テレビで遠隔医療、ケーブルテレビ最大手が行う実証実験の中身

JCOM、9月に開始

 ジュピターテレコム(JCOM)は、自宅のテレビを使った遠隔医療の実証実験を9月に始める。遠隔医療システムなどを手がける2社と連携し、テレビ画面を使って医師が遠隔から診察できるシステムを開発する。JCOMが抱える約550万世帯のケーブルテレビのインフラを活用した総合ヘルスケアサービスとして、新たな収益の柱に育てる。2021年度の商用化を目指す。

 実証実験はJCOMが開発するオンライン診療アプリケーション(応用ソフト)に、インテグリティ・ヘルスケア(東京都中央区)とMICIN(マイシン、同千代田区)がそれぞれ展開するオンライン診療サービスを連携させて実施する。対象地域は福岡市と東京都足立区、葛飾区、練馬区の4カ所。

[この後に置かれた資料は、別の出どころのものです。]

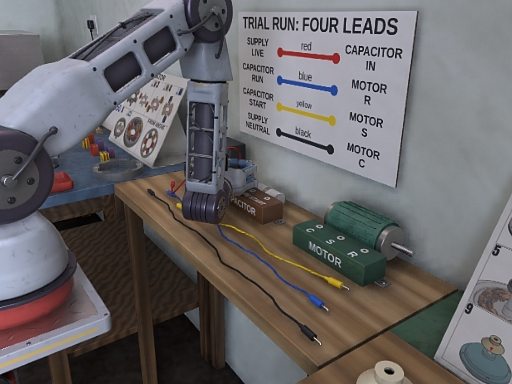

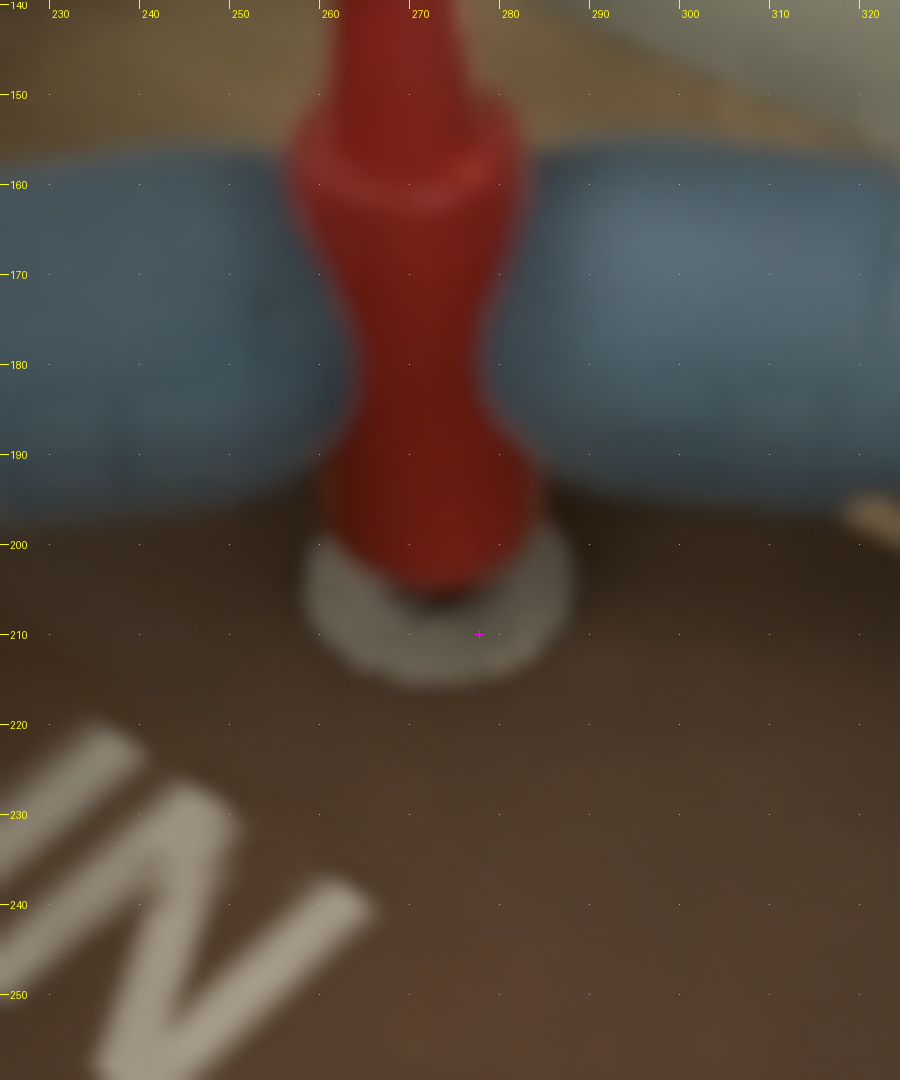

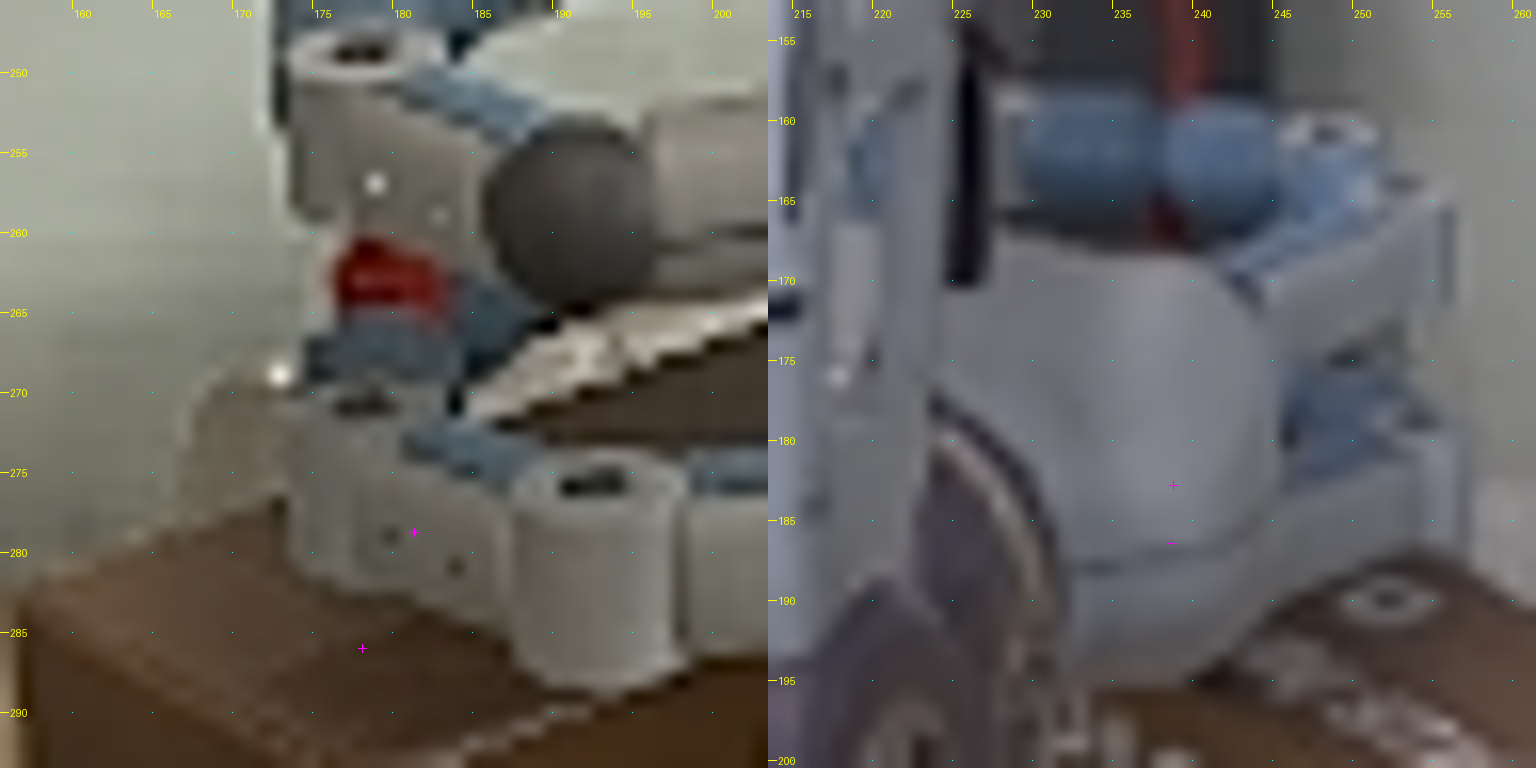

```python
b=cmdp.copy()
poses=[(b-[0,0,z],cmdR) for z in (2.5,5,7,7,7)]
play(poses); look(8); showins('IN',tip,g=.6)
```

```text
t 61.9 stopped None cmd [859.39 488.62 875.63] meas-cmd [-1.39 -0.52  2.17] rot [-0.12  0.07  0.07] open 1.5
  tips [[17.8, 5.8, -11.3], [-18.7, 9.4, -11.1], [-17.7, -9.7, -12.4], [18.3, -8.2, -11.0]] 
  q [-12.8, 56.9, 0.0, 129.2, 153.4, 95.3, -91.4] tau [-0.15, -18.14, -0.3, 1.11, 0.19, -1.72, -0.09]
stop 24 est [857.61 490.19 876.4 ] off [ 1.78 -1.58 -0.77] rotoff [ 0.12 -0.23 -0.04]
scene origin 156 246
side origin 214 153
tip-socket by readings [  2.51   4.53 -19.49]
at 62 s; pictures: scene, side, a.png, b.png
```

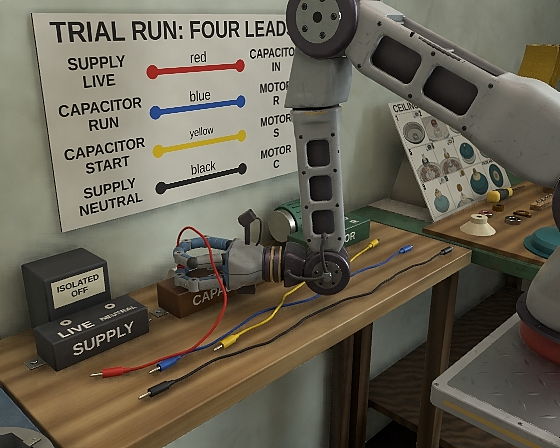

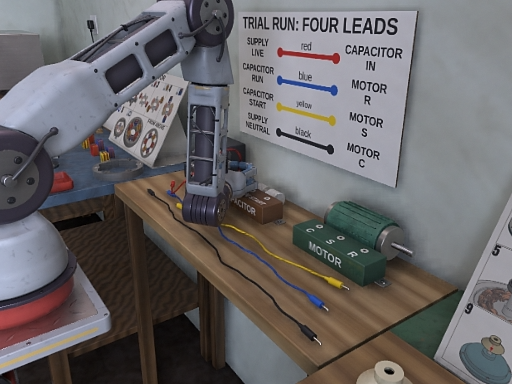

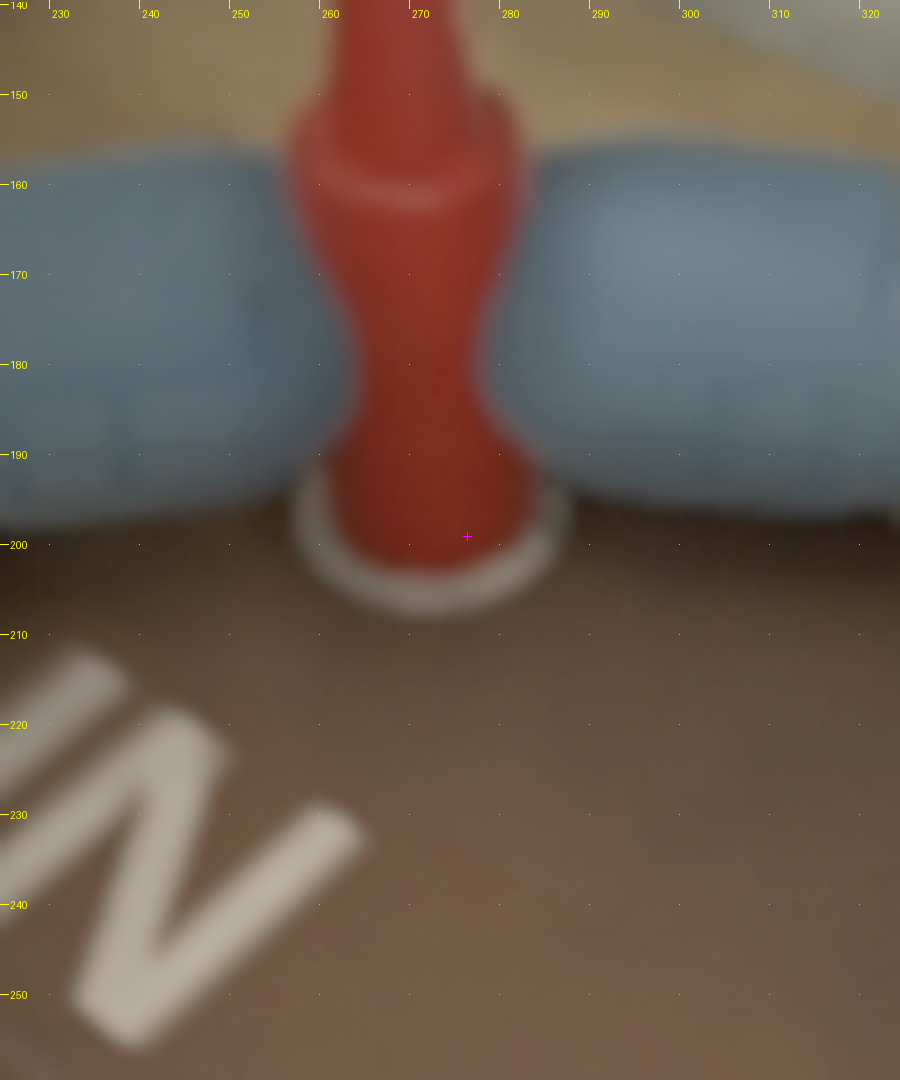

60歳以上で慢性疾患の治療中の患者30人を対象とする。患者宅のテレビ画面上で、ビデオ通話による診療や服薬指導、医療機関の予約や問診などを実施。高血圧や糖尿病などの慢性疾患を抱える患者が、家庭でIT機器を使用して健康を管理し医療機関や薬局へ簡単にアクセスできる仕組みを構築する。